JAKARTA, KOMPAS — Moda raya terpadu atau MRT Jakarta siap beroperasi Maret 2019. Supaya saat operasionalisasi tidak menimbulkan kesemrawutan, perlu ada penataan kendaraan roda dua. Penataan yang diharapkan juga menyangkut integrasi tiket dan sistem pembayaran sebelum pengoperasian moda itu.
Iskandar Abubakar, Ketua Dewan Transportasi Kota Jakarta, dalam diskusi menjelang pengoperasian MRT Jakarta di kantor Dinas Perumahan DKI Jakarta, Rabu (12/12/2018), mengungkapkan, dari koridor fase 1 MRT, titik yang paling semrawut yang ia cermati ada di Dukuh Atas.
Di titik itu saat ini ada persinggungan antara kereta komuter dan bus rapid transit (BRT) transjakarta. Lalu, di titik stasiun sebelah atas masih ada angkutan kota lain seperti kopaja.
”Di titik itu roda dua yang adalah angkutan daring sangat banyak. Polisi dan petugas dinas perhubungan saja kewalahan. Keberadaan mereka membuat area stasiun menjadi semrawut,” ujar Iskandar.
Saat MRT Jakarta beroperasi, ia berharap akan ada pengaturan terhadap kendaraan roda dua itu di setiap entrance (pintu masuk dan keluar) stasiun MRT Jakarta.
William P Sabandar, Direktur Utama PT MRT Jakarta, menjelaskan, untuk angkutan daring itu, nantinya akan ada pengaturannya. MRT Jakarta akan menyiapkan titik-titik untuk penurunan dan penjemputan penumpang. Tujuannya, supaya pintu masuk dan keluar penumpang menjadi lebih rapi.
Namun, Iskandar menyatakan, untuk pengaturan kendaraan roda dua perlu ada kerja sama dengan pihak kepolisian. Dia berharap, penerapan sistem tilang elektronik atau electronic traffic law enforcement (ETLE) dapat mendukung sistem baru yang diharapkan nanti.
”Dengan ETLE di titik entrance MRT Jakarta, ojek-ojek daring tidak akan bisa tinggal lama di titik entrance karena kalau tinggal lama, bisa kena tilang,” ujar Iskandar.
Masalah tarif
Menjelang pengoperasian komersial MRT Jakarta, juga terungkap masalah tarif.

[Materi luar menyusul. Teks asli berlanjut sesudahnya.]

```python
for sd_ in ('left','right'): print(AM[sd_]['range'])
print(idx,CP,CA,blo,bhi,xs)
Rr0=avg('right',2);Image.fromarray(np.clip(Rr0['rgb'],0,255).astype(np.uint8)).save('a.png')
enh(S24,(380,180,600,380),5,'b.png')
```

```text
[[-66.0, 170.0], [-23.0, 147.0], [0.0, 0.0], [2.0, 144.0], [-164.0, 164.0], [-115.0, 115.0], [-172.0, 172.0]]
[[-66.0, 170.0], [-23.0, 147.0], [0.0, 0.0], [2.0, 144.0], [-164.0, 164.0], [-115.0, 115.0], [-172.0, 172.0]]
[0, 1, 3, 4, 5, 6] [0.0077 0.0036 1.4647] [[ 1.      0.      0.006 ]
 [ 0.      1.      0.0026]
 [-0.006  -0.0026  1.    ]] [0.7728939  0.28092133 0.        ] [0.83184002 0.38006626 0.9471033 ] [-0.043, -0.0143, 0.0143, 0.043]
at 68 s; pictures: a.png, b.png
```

Dengan sasaran operasional adalah untuk mendorong perpindahan pengguna kendaraan roda empat ke angkutan umum, masalah tarif harus dipikirkan betul.

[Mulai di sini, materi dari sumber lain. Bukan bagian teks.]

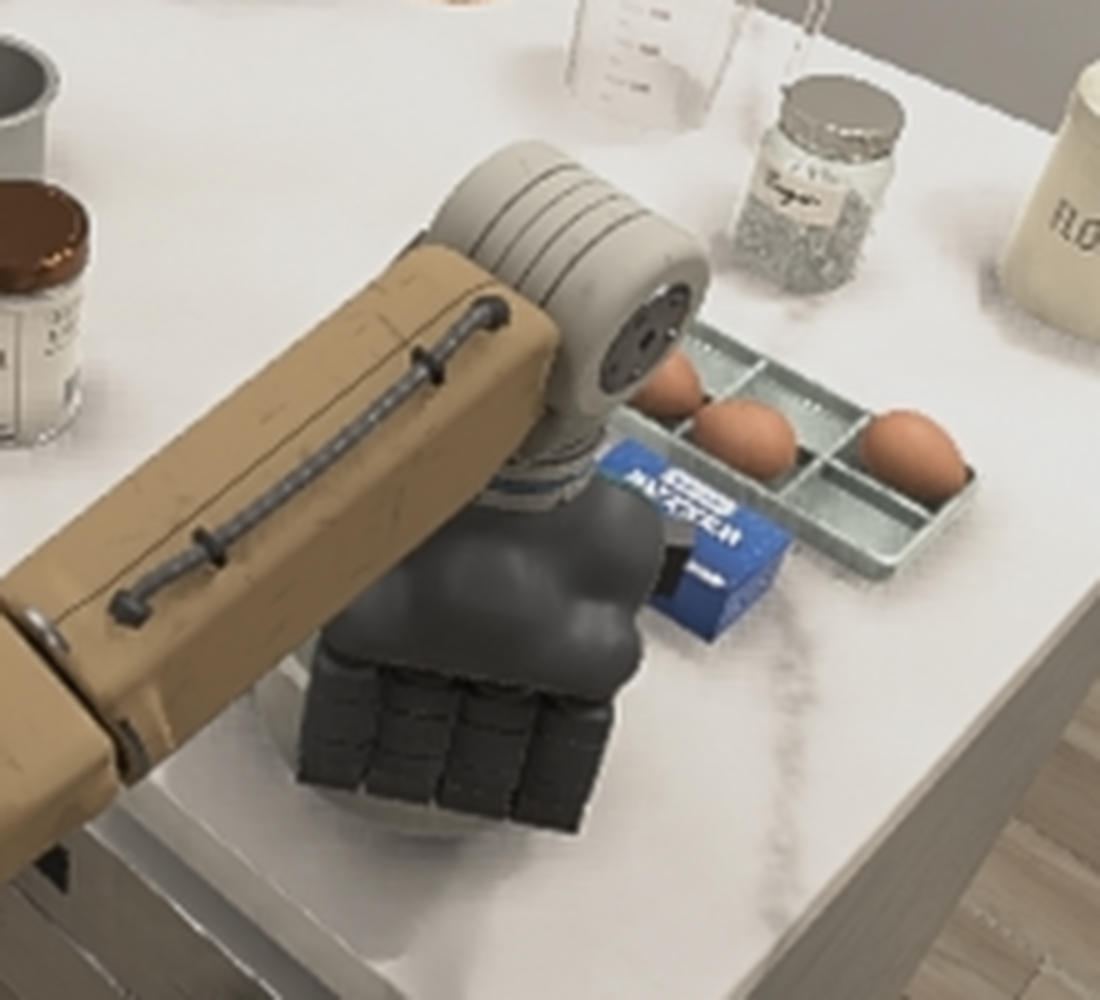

Apalagi karena panjang layanan MRT di fase awal baru 16 kilometer, integrasi layanan dengan moda lain yang mendukung amat diperlukan, khususnya dengan bus transjakarta.
Djoko Setijowarno, pengajar dan peneliti Program Studi Teknik Sipil Unika Soegijapranata, Semarang, dalam diskusi mengingatkan supaya besaran tarif jangan sampai membebani masyarakat. Dalam hitungan pemerintah, besaran biaya transpor mesti mempertimbangkan gaji UMR dengan besaran biaya transportasi 10 persen dari gaji.

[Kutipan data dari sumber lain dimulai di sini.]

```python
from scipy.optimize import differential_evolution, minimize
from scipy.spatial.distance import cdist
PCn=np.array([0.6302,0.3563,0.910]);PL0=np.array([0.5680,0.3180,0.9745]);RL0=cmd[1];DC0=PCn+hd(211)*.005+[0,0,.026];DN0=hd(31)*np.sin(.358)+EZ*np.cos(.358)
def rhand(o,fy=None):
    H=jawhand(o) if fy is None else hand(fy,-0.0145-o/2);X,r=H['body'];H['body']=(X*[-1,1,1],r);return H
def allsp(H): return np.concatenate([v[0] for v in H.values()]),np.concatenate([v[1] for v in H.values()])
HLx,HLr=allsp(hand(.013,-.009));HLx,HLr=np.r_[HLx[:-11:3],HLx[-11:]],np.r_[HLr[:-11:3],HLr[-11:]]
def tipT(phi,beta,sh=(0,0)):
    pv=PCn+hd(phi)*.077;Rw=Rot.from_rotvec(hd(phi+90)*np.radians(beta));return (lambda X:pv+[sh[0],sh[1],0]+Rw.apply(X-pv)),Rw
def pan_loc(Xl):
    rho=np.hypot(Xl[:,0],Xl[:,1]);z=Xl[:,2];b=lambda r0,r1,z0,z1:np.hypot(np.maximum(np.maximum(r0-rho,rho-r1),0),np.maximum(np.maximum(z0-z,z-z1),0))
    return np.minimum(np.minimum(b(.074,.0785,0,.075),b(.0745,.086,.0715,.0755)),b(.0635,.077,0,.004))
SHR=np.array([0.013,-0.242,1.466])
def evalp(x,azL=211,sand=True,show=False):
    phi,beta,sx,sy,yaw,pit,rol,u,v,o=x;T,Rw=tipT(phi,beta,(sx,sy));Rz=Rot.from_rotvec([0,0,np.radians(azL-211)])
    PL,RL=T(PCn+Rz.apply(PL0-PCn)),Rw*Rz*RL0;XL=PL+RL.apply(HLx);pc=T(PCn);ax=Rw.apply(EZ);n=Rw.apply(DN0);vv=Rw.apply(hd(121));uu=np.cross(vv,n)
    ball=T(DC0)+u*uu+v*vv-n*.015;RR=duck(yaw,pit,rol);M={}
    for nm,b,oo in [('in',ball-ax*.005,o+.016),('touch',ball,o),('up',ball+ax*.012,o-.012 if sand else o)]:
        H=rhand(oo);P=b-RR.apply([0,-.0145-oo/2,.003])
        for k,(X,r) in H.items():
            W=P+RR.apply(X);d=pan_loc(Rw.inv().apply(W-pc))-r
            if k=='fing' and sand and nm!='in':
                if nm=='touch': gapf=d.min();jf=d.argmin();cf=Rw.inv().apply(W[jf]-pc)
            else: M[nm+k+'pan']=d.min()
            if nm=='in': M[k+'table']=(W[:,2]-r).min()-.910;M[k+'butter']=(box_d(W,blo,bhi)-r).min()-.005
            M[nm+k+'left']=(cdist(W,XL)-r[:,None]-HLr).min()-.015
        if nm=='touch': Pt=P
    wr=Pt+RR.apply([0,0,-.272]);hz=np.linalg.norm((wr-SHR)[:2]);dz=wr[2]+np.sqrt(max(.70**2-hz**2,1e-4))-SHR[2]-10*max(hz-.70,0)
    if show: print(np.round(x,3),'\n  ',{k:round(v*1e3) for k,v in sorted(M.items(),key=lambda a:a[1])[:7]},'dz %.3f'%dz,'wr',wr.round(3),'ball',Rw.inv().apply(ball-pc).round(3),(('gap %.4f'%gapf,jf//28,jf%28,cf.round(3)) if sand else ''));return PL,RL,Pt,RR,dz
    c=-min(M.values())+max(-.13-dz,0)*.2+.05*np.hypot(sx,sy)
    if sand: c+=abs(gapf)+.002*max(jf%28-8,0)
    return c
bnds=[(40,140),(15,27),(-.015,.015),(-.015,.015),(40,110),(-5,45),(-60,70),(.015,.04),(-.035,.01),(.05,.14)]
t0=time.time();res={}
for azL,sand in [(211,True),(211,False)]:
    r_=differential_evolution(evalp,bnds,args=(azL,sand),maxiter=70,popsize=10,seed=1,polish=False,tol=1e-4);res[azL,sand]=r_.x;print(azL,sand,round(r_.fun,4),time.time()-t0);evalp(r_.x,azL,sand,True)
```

Sekarang ini, lanjut Djoko, yang membuat biaya transport mahal adalah biaya transportasi dari rumah ke stasiun. ”Kalau tiket kereta bisa dibuat murah, sayangnya biaya transportasi dari rumah ke stasiun yang mahal. Itu yang membuat biaya transportasi warga masih mahal,” ujarnya.
Kalau tiket kereta bisa dibuat murah, sayangnya biaya transportasi dari rumah ke stasiun yang mahal. Itu yang membuat biaya transportasi warga masih mahal.
Oleh karena itu, dengan pembahasan tarif yang masih berlangsung, yaitu tarif untuk memudahkan warga yang hendak naik bus transjakarta dan atau MRT, diperhitungkan pula tarif angkutan lingkungannya.
William menambahkan, untuk integrasi tarif dan integrasi pembayaran, akan dibentuk perusahaan gabungan antara MRT, Transjakarta, dan LRT Jakarta. Perusahaan gabungan itu yang akan mengelola integrasi tiket. Diharapkan saat MRT beroperasi, perusahaan gabungan itu juga sudah siap mendukung.
Hal lain yang diingatkan Djoko dalam diskusi adalah peran Transjakarta dalam pengoperasian MRT. Masyarakat berpenghasilan UMR masih mengandalkan bus transjakarta. Untuk itu, dalam proses integrasi, bus transjakarta, khususnya Koridor 1, tidak bisa dihilangkan begitu saja.
Iskandar menyebutkan, yang bisa dikerjakan Transjakarta adalah melakukan modifikasi rute supaya bisa mengumpan penumpang lebih banyak ke MRT.